Interactions between working memory, reinforcement learning and effort in value-based choice: a new paradigm and selective deficits in schizophrenia

Abstract Background When studying learning, researchers directly observe only the participants’ choices, which are often assumed to arise from a unitary learning process. However, a number of separable systems, such as working memory (WM) and reinforcement learning (RL), contribute simultaneously to human learning. Identifying each system’s contributions is essential for mapping the neural substrates contributing in parallel to behavior; computational modeling can help design tasks that allow such a separable identification of processes, and infer their contributions in individuals. Methods We present a new experimental protocol that separately identifies the contributions of RL and WM to learning, is sensitive to parametric variations in both, and allows us to investigate whether the processes interact. In experiments 1-2, we test this protocol with healthy young adults (n=29 and n=52). In experiment 3, we use it to investigate learning deficits in medicated individuals with schizophrenia (n=49 patients, n=32 controls).
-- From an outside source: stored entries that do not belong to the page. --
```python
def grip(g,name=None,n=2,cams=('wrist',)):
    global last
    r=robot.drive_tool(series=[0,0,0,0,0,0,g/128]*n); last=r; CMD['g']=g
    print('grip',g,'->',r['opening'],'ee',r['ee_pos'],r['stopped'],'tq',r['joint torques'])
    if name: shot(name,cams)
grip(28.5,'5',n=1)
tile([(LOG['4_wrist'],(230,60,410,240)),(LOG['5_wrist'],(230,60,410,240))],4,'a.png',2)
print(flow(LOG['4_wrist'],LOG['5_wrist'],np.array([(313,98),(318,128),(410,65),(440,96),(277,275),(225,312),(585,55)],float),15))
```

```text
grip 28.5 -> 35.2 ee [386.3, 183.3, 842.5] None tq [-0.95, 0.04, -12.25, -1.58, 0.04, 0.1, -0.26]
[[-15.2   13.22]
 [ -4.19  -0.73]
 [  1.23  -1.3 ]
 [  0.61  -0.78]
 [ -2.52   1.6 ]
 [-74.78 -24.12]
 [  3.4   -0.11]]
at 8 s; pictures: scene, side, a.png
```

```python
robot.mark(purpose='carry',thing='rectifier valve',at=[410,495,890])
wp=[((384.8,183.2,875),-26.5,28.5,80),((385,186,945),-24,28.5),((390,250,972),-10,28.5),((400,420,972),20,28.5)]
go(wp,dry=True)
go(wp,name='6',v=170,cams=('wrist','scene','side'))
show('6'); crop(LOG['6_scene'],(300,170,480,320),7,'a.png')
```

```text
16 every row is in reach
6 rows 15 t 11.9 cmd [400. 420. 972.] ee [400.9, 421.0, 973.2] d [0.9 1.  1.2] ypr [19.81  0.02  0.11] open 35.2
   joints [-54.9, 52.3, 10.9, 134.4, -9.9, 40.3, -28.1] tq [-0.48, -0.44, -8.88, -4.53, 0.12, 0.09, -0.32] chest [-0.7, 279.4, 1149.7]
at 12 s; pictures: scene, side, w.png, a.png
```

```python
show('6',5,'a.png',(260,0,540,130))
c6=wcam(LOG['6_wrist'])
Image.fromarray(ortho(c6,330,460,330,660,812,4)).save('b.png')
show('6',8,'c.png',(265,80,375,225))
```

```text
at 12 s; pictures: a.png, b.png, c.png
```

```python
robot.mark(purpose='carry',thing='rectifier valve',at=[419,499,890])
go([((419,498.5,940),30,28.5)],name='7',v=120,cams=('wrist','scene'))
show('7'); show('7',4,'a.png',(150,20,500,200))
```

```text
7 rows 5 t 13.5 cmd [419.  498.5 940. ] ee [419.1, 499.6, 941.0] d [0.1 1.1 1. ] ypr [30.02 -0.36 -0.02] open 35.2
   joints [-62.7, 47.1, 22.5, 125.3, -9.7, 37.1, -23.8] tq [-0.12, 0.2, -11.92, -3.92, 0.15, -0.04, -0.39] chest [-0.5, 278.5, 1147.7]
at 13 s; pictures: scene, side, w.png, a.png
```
Results Experiments 1-2 established WM and RL contributions to learning, evidenced by parametric modulations of choice by load and delay, and reward history, respectively. It also showed interactions between WM and RL, where RL was enhanced under high WM load. Moreover, we observed a cost of mental effort, controlling for reinforcement history: participants preferred stimuli they encountered under low WM load. Experiment 3 revealed selective deficits in WM contributions and preserved RL value learning in individuals with schizophrenia compared to controls. Conclusions Computational approaches allow us to disentangle contributions of multiple systems to learning and, consequently, further our understanding of psychiatric diseases.